In 1988, the city began developing community plans for areas of projected growth, developments, and preservation. The Madison community plan was first established in 1993, updated in 1998, and again in 2009. The project plans included preserving Madison’s rural areas, historic structures, and established neighborhoods. It also involved creating a more diverse variety of commercial services, along with a balance of housing and employment opportunities.
Madison is now quickly grabbing the attention of many for its affordable housing options and improving crime rates. The location allows families to live adjacent to the more affluent neighborhoods, at a much lower cost. The average price of homes located in Madison is $250K. The area is currently home to a selection of local favorite restaurants, such as Smeraldos and Arigato Sayonara. Additional growth is evident for Madison, as the location is also slated for Nashville’s first light rail line, providing a direct connection to downtown.
Southeast Nashville - Antioch
The neighborhood of Antioch gained its name from the Antioch First Baptist Church back in 1810. In the beginning, the small town was predominantly occupied by local farmers. However, the expansion of the Nashville sewer system in the 1970s drove up the residential population. Over the years, Antioch began gaining a bad rep for its increasing crime rates.
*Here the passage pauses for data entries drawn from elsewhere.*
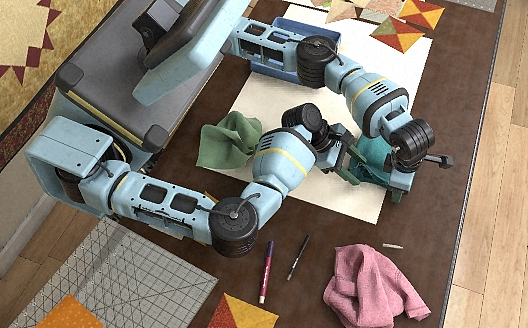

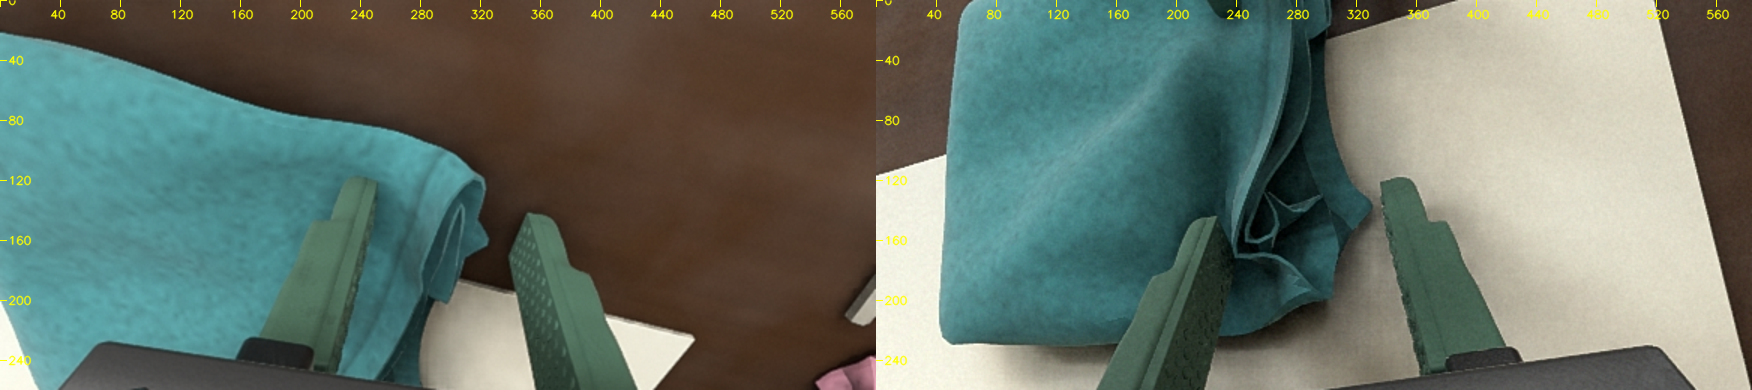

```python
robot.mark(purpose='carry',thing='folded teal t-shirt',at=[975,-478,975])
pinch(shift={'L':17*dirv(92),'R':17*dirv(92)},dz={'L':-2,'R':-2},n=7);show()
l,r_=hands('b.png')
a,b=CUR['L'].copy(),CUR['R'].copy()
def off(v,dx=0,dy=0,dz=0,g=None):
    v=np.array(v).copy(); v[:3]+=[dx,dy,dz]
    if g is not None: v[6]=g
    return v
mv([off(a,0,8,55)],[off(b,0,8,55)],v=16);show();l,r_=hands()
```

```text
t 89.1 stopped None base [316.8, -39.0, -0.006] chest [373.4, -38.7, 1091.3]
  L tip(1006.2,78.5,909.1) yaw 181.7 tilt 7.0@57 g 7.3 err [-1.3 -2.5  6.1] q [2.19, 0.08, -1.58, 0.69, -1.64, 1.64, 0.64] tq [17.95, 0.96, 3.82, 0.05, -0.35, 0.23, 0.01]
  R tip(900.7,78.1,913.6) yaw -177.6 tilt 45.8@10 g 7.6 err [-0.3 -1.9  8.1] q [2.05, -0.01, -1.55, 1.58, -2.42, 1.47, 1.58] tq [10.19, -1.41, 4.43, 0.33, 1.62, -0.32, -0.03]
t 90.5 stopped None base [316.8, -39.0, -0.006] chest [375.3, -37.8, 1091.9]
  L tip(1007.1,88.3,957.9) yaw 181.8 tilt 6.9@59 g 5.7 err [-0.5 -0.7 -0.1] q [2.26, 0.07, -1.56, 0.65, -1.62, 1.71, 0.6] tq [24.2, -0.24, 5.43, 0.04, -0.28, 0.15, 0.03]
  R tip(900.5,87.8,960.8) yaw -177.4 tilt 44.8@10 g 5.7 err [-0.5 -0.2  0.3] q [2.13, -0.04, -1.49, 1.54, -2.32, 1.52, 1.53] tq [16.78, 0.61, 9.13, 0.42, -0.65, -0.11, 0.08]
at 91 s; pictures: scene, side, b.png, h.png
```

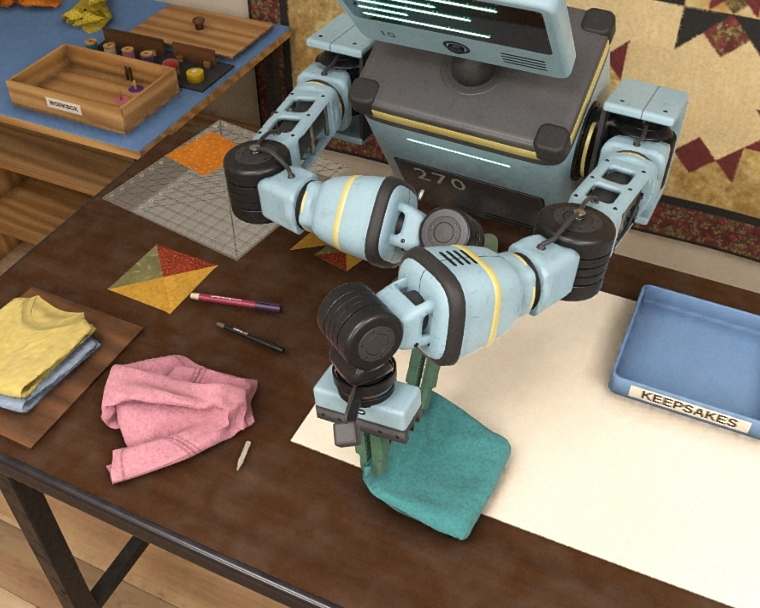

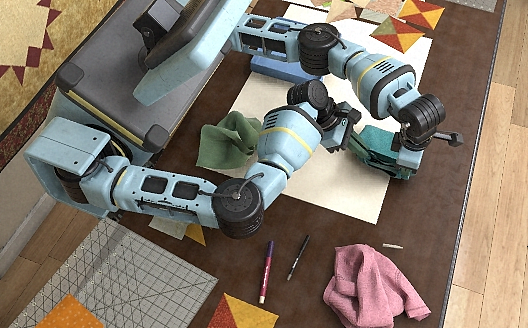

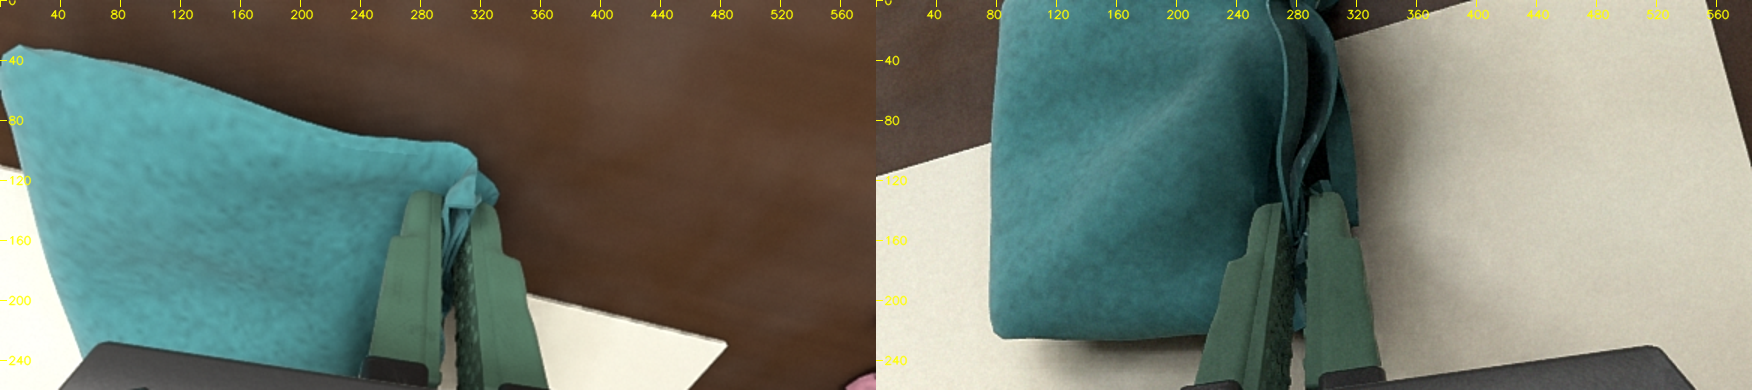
The breaking point occurred in 2017 when the community faced a mass shooting at a local church. Following the shooting, Antioch saw an increase in local law enforcement and an improvement in its crime. As the community grew stronger and safer, commercial and corporate businesses began to make a comeback and open throughout the neighborhood. The area has now become a hub for job opportunities and is the second-largest employment center in Nashville.
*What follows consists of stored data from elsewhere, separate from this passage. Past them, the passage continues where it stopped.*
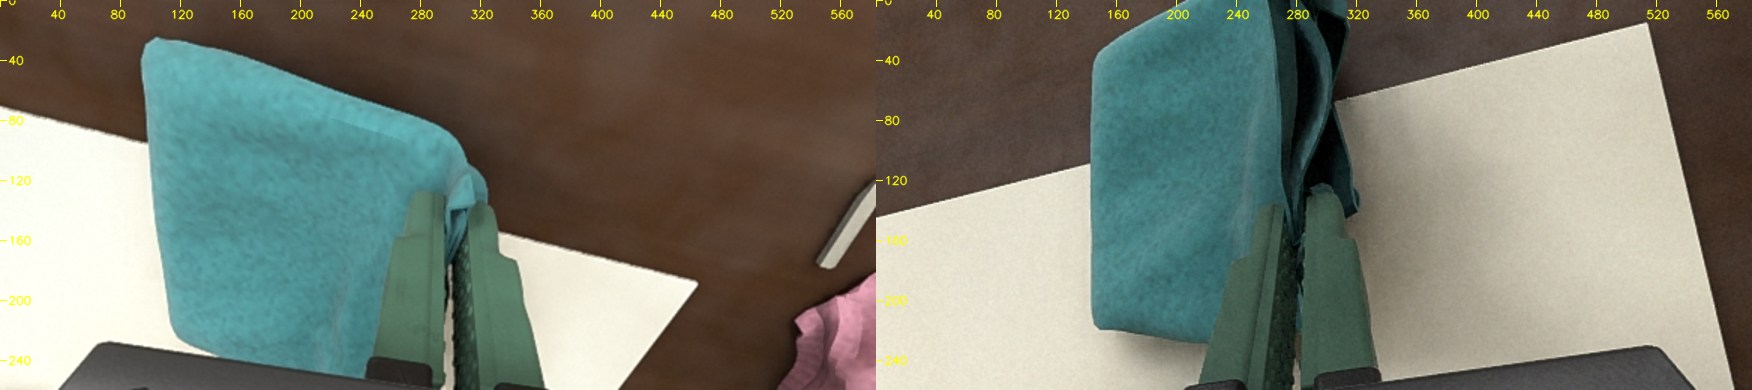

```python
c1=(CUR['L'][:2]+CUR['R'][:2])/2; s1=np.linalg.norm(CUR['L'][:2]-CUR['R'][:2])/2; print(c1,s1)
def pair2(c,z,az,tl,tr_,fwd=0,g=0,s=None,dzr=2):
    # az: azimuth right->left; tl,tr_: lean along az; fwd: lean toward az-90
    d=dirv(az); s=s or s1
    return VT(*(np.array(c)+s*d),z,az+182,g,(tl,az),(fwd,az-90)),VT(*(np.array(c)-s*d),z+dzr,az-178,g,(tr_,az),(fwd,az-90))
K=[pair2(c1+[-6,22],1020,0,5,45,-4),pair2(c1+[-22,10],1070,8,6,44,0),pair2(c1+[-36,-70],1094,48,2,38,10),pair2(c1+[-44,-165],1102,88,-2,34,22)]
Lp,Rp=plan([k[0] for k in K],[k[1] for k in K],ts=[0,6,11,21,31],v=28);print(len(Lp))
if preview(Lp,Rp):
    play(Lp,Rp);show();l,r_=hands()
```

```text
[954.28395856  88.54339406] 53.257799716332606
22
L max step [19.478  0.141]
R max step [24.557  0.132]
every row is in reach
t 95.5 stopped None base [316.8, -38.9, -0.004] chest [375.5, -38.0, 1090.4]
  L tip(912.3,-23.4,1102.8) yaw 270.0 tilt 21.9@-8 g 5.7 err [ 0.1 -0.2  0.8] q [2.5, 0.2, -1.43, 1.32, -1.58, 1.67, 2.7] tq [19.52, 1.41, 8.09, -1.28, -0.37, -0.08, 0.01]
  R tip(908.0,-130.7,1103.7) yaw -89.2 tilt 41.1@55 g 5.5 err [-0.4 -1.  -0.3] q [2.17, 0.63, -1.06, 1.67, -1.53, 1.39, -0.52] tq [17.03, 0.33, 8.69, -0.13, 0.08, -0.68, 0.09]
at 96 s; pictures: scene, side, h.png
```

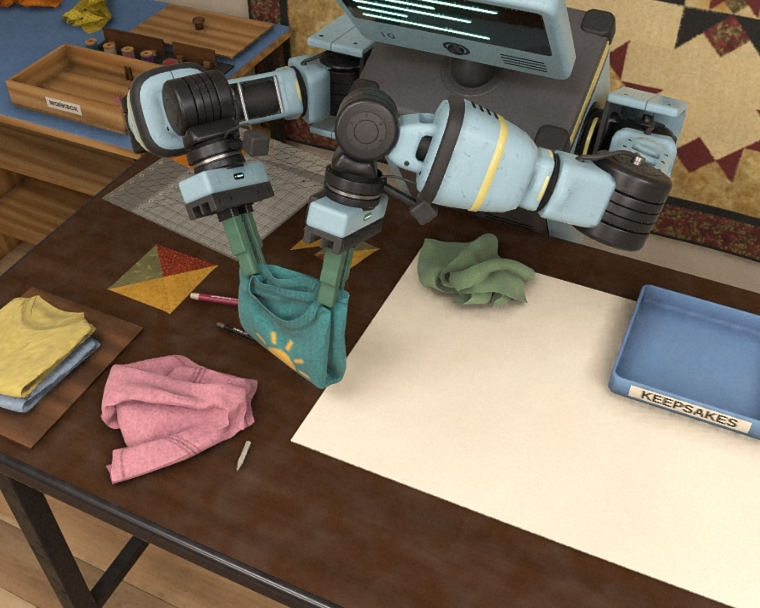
The demand for real estate in the neighborhood is quickly growing, and housing costs are rising along with its popularity. The average price of homes in Antioch is between $225K - $260K. While you can surely find new construction, the majority of the market consists of homes built in the later 1900s. Antioch is home to a number of diverse restaurants, ranging from Thai, Latin, Korean, and much more. The epic transformation of Antioch is not much of a kept secret anymore, and you’ll want to act fast if you’re considering living in this up and coming neighborhood.
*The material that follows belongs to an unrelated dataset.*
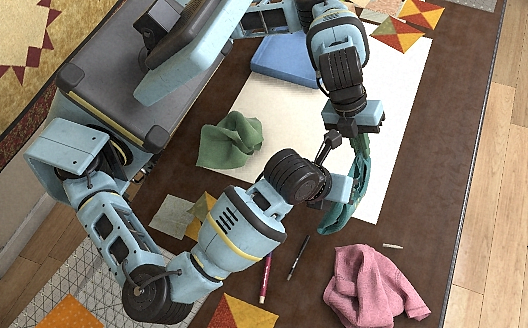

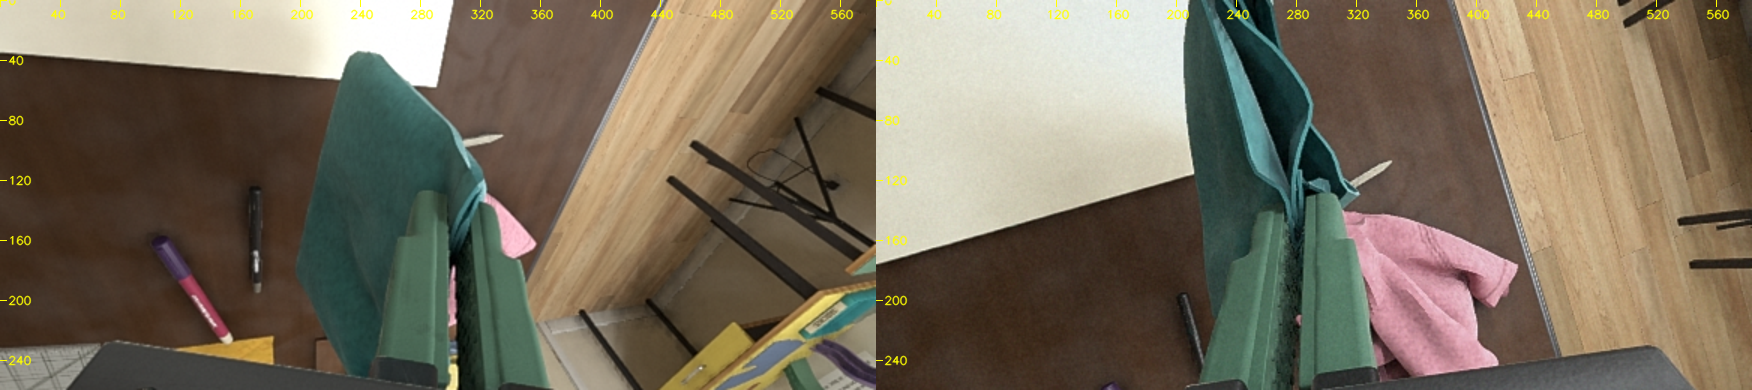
What Factors Sparked These Neighborhoods’ Rise
The driving factors contributing to the rise of these emerging neighborhoods include their close proximity to downtown Nashville and relatively affordable housing. Several locals in Nashville have a strong desire to live near the city’s urban center but are also on the hunt for the best bargain. In addition, each of these neighborhoods benefits from also having a developed surrounding area, furthering the appeal for the general location.
Our Final Thoughts
As the demand for living in Music City continues to rise, we can expect to see more up and coming neighborhoods pop up. While at first, you may have to compromise a few aspects in a transitioning neighborhood, purchasing a home at the right time and price can also be an excellent investment. For now, we’re keeping our eyes on these 5 new neighborhoods in Nashville and can’t wait to watch them grow.